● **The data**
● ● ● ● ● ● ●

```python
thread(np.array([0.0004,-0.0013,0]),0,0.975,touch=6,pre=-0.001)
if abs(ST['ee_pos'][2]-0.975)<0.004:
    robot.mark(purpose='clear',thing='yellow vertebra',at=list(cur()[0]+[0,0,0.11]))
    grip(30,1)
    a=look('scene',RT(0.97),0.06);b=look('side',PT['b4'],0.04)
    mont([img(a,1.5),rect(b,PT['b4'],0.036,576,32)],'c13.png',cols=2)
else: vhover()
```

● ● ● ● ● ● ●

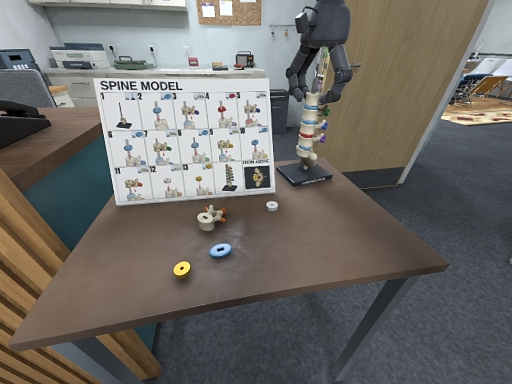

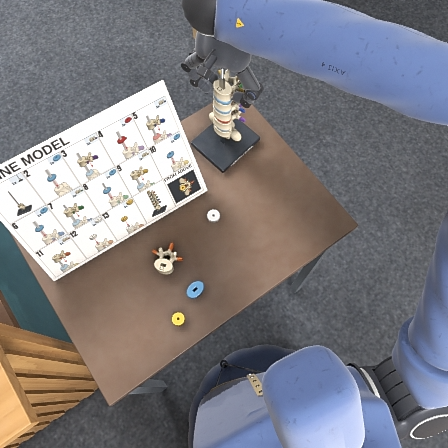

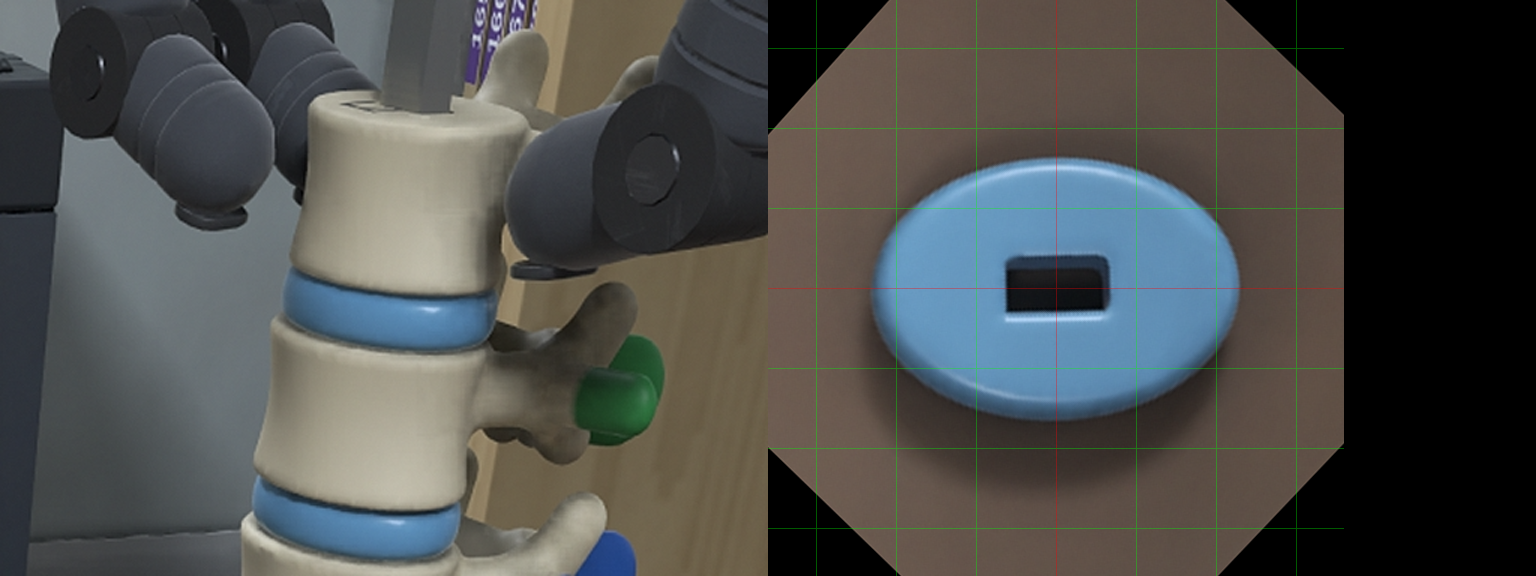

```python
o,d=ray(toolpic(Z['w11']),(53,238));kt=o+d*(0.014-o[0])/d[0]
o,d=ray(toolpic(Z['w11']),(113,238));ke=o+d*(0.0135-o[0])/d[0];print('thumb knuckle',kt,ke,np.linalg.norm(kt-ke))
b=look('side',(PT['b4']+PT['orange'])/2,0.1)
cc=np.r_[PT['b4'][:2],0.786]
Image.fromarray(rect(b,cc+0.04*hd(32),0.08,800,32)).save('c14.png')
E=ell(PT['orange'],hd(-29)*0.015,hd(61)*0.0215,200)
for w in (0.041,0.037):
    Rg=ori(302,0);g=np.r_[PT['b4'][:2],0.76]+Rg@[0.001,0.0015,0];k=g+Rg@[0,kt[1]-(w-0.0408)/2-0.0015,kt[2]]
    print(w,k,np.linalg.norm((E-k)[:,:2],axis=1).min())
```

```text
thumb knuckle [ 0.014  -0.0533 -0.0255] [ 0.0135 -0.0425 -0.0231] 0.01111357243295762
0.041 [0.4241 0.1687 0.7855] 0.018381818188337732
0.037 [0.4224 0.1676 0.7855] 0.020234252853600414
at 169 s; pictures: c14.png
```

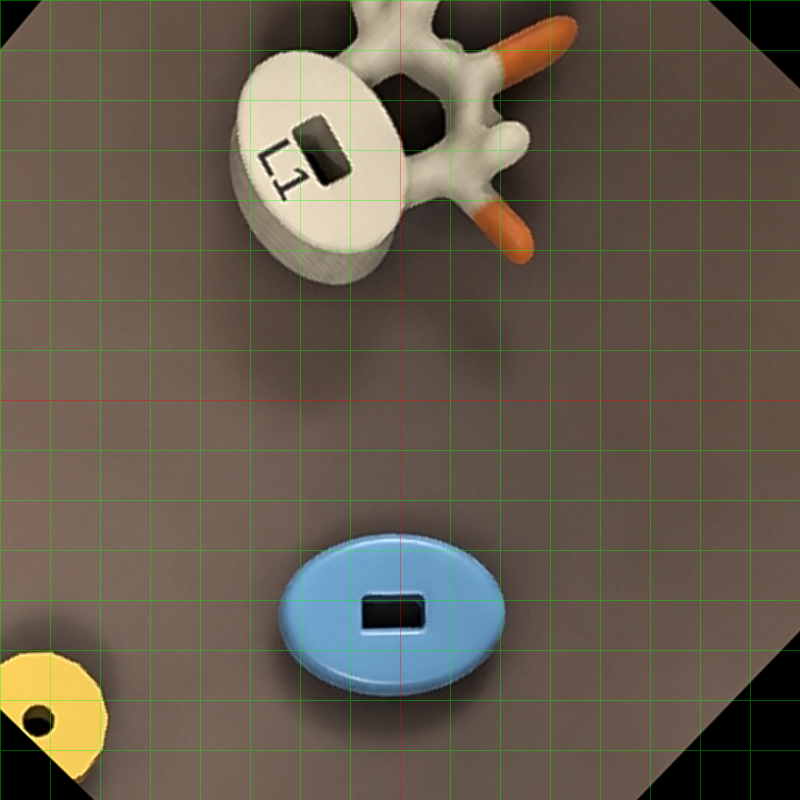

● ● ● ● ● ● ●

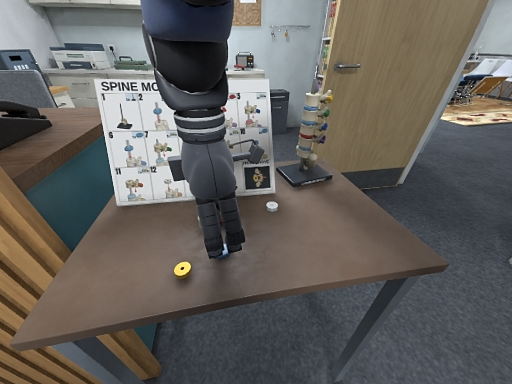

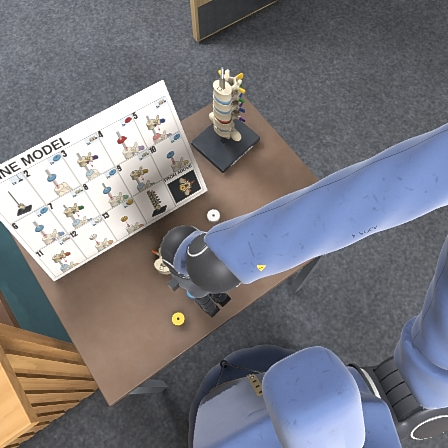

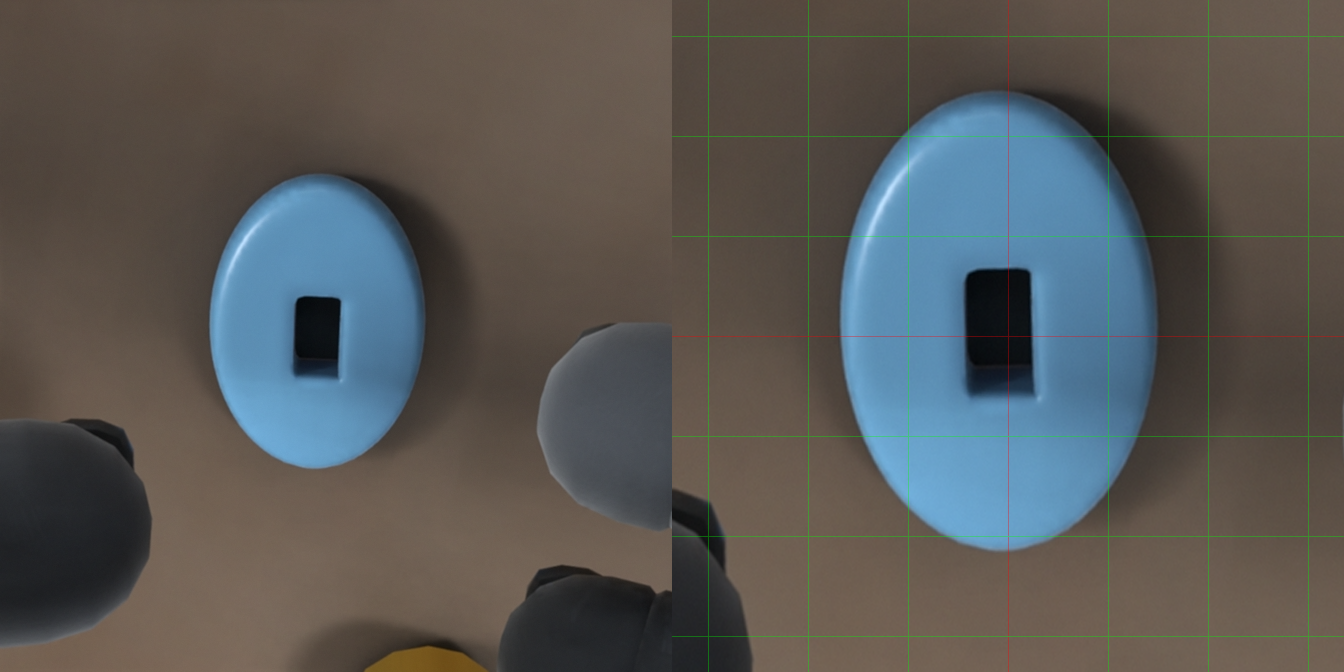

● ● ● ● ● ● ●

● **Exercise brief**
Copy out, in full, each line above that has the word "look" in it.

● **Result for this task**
    a=look('scene',RT(0.97),0.06);b=look('side',PT['b4'],0.04)
b=look('side',(PT['b4']+PT['orange'])/2,0.1)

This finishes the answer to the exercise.